Rho (ρ) — Interest Rate Sensitivity
Rho measures sensitivity to changes in the risk-free interest rate. Call options have positive Rho — they benefit from higher rates. Put options have negative Rho. For most Indian retail traders using weekly or monthly NIFTY options, Rho is the least impactful Greek and can generally be ignored in daily trading decisions.
Rho becomes relevant for longer-dated positions (1-3 months) and when the RBI makes surprise rate decisions. A 0.5% RBI rate cut can meaningfully impact the value of options with 60-90 days to expiry, but has negligible impact on options expiring in the current week.
How to Use Greeks Together in Options Trading
No Greek works in isolation. The power is in understanding how they interact.

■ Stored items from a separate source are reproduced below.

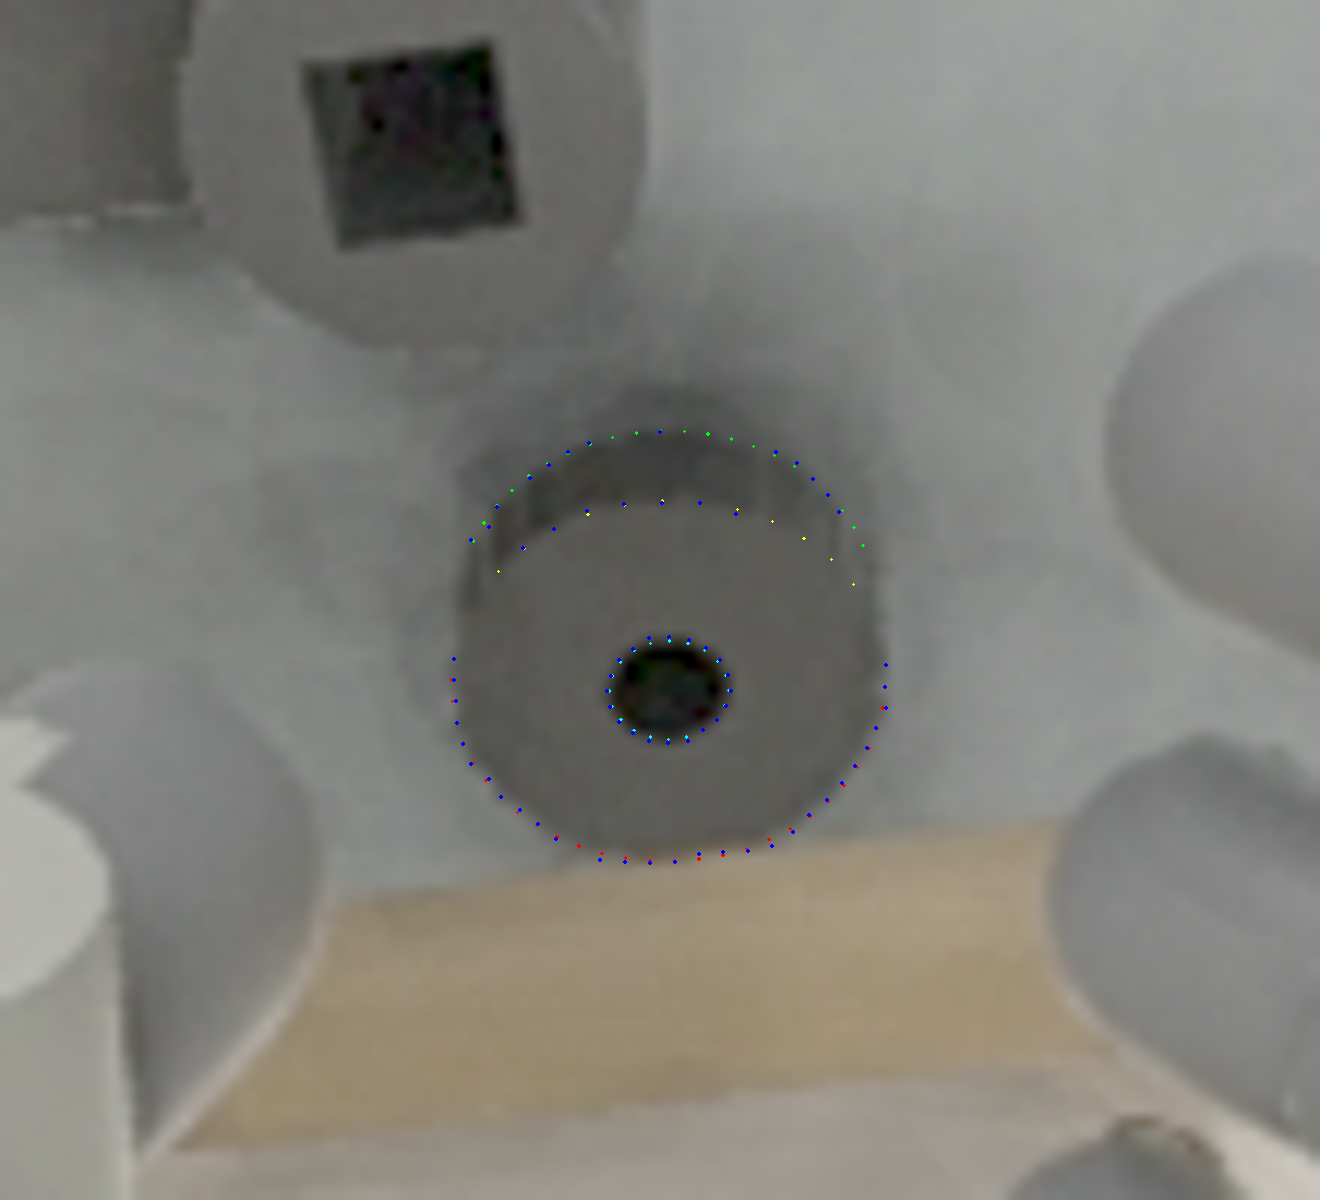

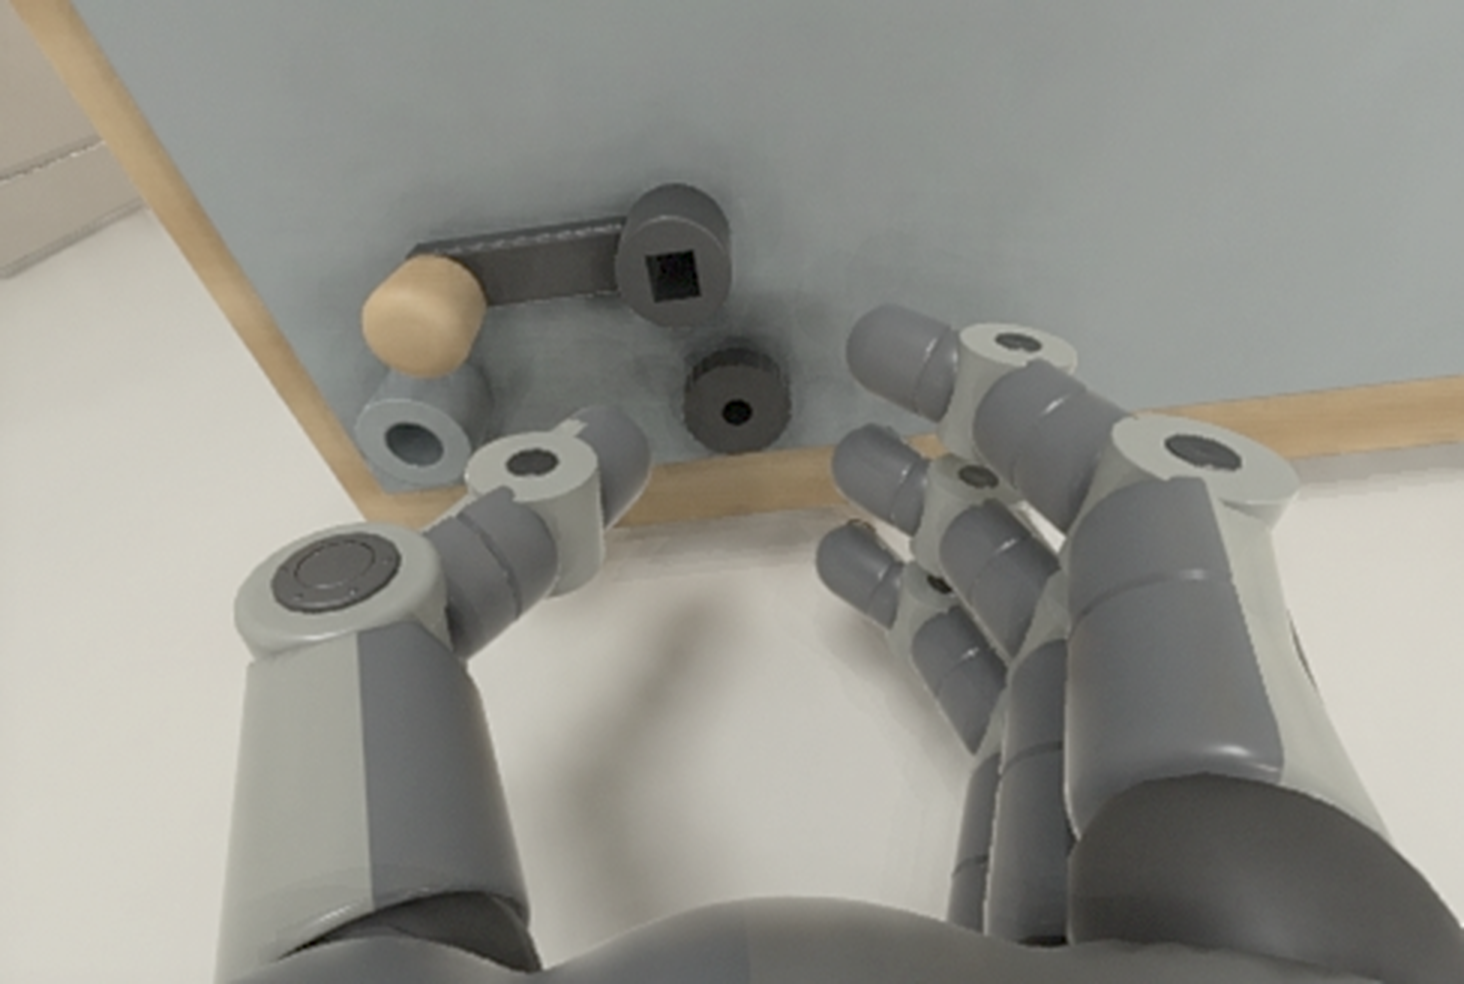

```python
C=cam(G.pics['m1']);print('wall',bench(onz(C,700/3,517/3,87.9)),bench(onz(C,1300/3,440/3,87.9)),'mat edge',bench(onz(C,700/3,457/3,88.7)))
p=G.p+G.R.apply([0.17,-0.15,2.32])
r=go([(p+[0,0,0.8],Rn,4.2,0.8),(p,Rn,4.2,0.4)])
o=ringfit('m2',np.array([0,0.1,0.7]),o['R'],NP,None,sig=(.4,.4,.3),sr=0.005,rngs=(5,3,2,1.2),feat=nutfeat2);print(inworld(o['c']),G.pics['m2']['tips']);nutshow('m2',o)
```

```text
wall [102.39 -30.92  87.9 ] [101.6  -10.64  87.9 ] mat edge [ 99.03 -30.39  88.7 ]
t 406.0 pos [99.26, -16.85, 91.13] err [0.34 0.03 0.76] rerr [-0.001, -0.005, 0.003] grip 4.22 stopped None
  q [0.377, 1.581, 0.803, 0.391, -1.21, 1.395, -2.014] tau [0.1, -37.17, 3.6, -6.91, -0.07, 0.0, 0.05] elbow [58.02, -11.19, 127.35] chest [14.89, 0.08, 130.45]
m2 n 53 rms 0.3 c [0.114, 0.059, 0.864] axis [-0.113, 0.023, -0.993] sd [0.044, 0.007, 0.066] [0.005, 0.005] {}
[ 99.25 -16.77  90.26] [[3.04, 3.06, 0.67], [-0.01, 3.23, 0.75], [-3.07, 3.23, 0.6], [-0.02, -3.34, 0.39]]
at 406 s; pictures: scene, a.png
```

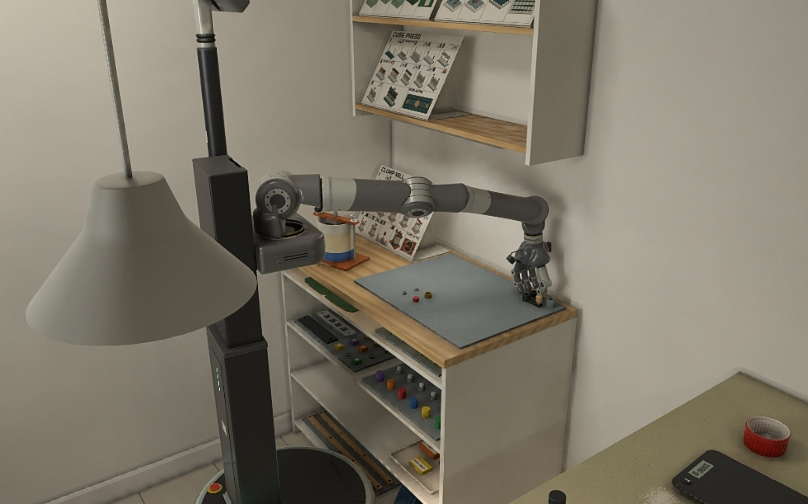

Theta-Gamma trade-off: Long Gamma always comes with short Theta. When you buy options with high Gamma (fast Delta changes), you pay for it through daily Theta decay. Selling options flips this: you earn Theta but accept negative Gamma. This is the fundamental tension every options trader navigates.

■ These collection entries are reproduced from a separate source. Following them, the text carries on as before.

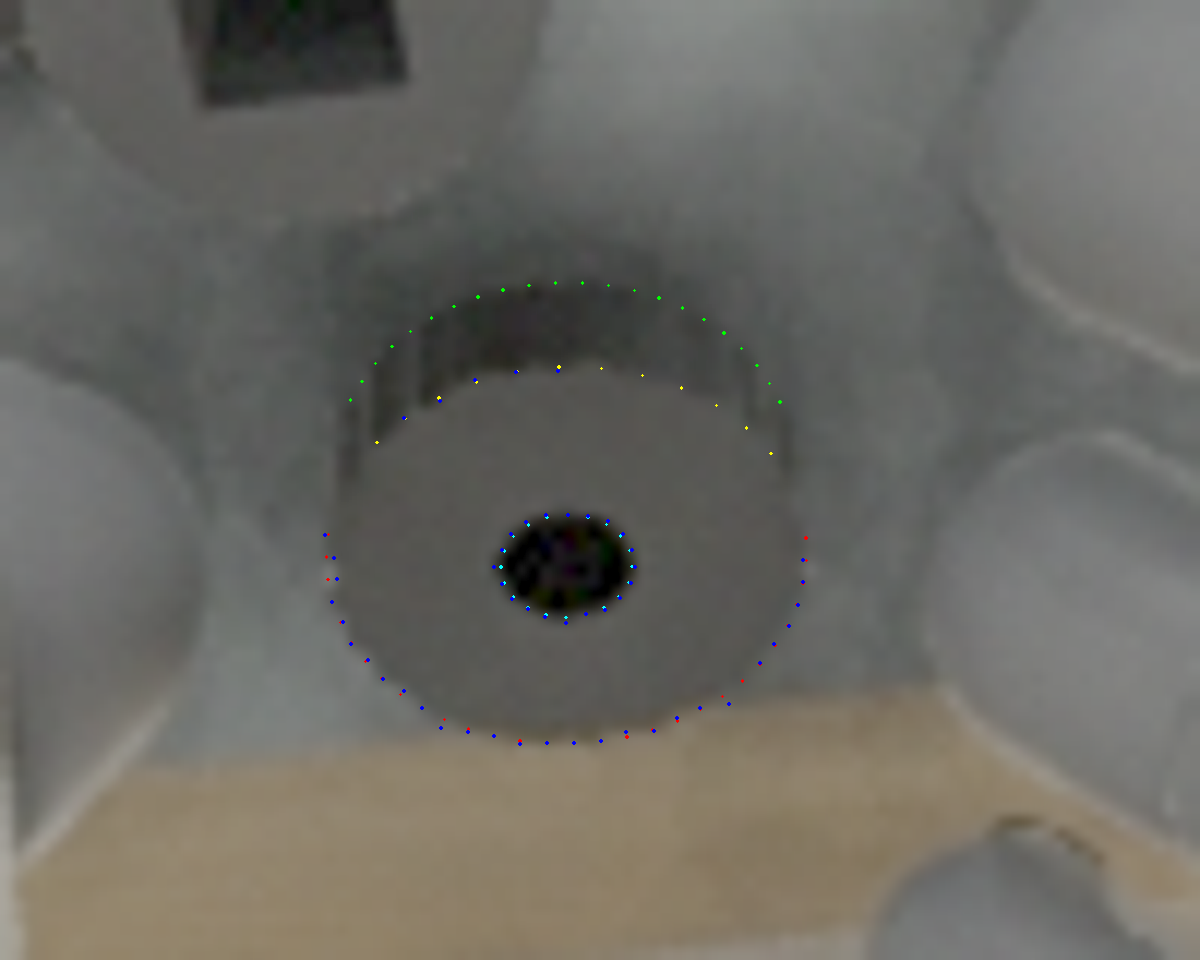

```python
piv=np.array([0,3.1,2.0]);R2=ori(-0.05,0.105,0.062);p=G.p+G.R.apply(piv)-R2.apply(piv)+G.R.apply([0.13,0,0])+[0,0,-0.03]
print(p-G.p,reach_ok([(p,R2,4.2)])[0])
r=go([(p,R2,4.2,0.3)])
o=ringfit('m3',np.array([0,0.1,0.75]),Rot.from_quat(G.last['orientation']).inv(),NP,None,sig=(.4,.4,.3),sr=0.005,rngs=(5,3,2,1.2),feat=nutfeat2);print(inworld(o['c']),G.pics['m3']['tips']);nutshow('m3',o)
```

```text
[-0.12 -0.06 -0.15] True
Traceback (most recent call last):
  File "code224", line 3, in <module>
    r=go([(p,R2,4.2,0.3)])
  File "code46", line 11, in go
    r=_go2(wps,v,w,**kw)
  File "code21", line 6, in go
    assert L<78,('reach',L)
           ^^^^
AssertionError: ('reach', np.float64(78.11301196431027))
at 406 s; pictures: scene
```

Delta hedging: Adjusting a position to net Delta near zero creates market-neutral exposure — but the position still has Gamma (so it needs re-hedging as the market moves), Theta (daily decay or income), and Vega (sensitivity to IV changes).

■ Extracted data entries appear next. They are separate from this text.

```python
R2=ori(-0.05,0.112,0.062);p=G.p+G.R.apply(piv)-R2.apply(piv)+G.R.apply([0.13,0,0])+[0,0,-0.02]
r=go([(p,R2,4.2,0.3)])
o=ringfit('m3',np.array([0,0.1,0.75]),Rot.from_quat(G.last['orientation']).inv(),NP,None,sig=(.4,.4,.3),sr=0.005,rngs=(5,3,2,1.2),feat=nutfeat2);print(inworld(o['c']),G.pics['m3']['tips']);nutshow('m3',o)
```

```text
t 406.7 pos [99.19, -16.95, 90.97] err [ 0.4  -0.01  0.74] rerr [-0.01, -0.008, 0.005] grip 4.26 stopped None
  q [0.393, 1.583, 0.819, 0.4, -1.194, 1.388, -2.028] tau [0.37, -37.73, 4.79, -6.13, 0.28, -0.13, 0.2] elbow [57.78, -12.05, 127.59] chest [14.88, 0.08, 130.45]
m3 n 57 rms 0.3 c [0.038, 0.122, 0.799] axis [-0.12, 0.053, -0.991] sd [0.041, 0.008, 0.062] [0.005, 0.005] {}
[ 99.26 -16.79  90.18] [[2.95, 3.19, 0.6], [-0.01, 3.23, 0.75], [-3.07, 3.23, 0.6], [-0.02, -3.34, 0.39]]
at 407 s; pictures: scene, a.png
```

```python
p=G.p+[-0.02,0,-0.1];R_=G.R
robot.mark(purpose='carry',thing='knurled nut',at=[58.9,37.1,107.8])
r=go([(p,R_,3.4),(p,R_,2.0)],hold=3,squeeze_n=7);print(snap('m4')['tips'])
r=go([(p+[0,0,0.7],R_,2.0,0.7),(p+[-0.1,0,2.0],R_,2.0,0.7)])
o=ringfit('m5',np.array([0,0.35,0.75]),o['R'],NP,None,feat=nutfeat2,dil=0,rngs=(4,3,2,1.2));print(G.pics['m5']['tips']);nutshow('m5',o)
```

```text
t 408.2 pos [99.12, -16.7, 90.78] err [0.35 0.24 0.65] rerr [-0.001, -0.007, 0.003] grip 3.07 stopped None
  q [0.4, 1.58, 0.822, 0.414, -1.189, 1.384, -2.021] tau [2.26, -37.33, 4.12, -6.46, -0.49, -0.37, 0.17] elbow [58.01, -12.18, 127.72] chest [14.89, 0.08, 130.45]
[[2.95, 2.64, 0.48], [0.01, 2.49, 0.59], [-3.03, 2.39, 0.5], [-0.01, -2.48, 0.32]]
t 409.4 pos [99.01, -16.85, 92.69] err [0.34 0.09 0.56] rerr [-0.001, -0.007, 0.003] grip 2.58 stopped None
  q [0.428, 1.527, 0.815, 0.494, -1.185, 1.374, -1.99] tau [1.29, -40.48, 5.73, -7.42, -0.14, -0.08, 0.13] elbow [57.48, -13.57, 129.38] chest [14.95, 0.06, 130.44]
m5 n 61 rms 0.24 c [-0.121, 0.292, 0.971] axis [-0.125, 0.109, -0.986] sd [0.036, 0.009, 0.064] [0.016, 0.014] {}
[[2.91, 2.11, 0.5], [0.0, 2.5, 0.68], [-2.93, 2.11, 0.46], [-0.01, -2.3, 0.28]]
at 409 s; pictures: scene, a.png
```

Theta plays in low-volatility markets: When IV is low and the market is range-bound, selling ATM options to collect Theta is attractive. The risk is that low IV tends to precede high IV events — so monitoring Vega exposure is essential.
Vega plays before events: Buying options before expected volatility events — budget, RBI policy, index rebalancing — when IV is still at base levels. The strategy profits from both the underlying move and the IV expansion. The risk is the position is long Theta (paying decay daily while waiting for the event).
A short straddle example: Selling an ATM NIFTY call and ATM NIFTY put simultaneously creates a position with near-zero Delta (market neutral), positive Theta (collecting daily decay), negative Gamma (risky if a large move occurs), and negative Vega (profits if IV falls, hurts if IV rises). This position is essentially a bet that NIFTY stays in a range until expiry.
Black-Scholes Model — How the Calculator Works
The calculator on this page uses the standard Black-Scholes-Merton (BSM) model, which is the industry-standard framework for pricing European options. Indian index options (NIFTY, BankNIFTY, SENSEX) are European-style — they can only be exercised at expiry — making BSM directly applicable.
The inputs are: spot price (S), strike price (K), time to expiry in years (T = DTE/365), implied volatility (σ), risk-free rate (r, typically the RBI repo rate), and dividend yield (q). The model computes d₁ and d₂, then uses the cumulative normal distribution N(·) to derive option price and each Greek analytically.
One important limitation: BSM assumes constant volatility and log-normal returns. Real Indian markets have volatility skew — OTM puts trade at higher IV than BSM suggests, reflecting demand for downside protection. Use this calculator as a baseline reference and cross-check with live IV from the TradePulse option chain for accurate real-market Greeks.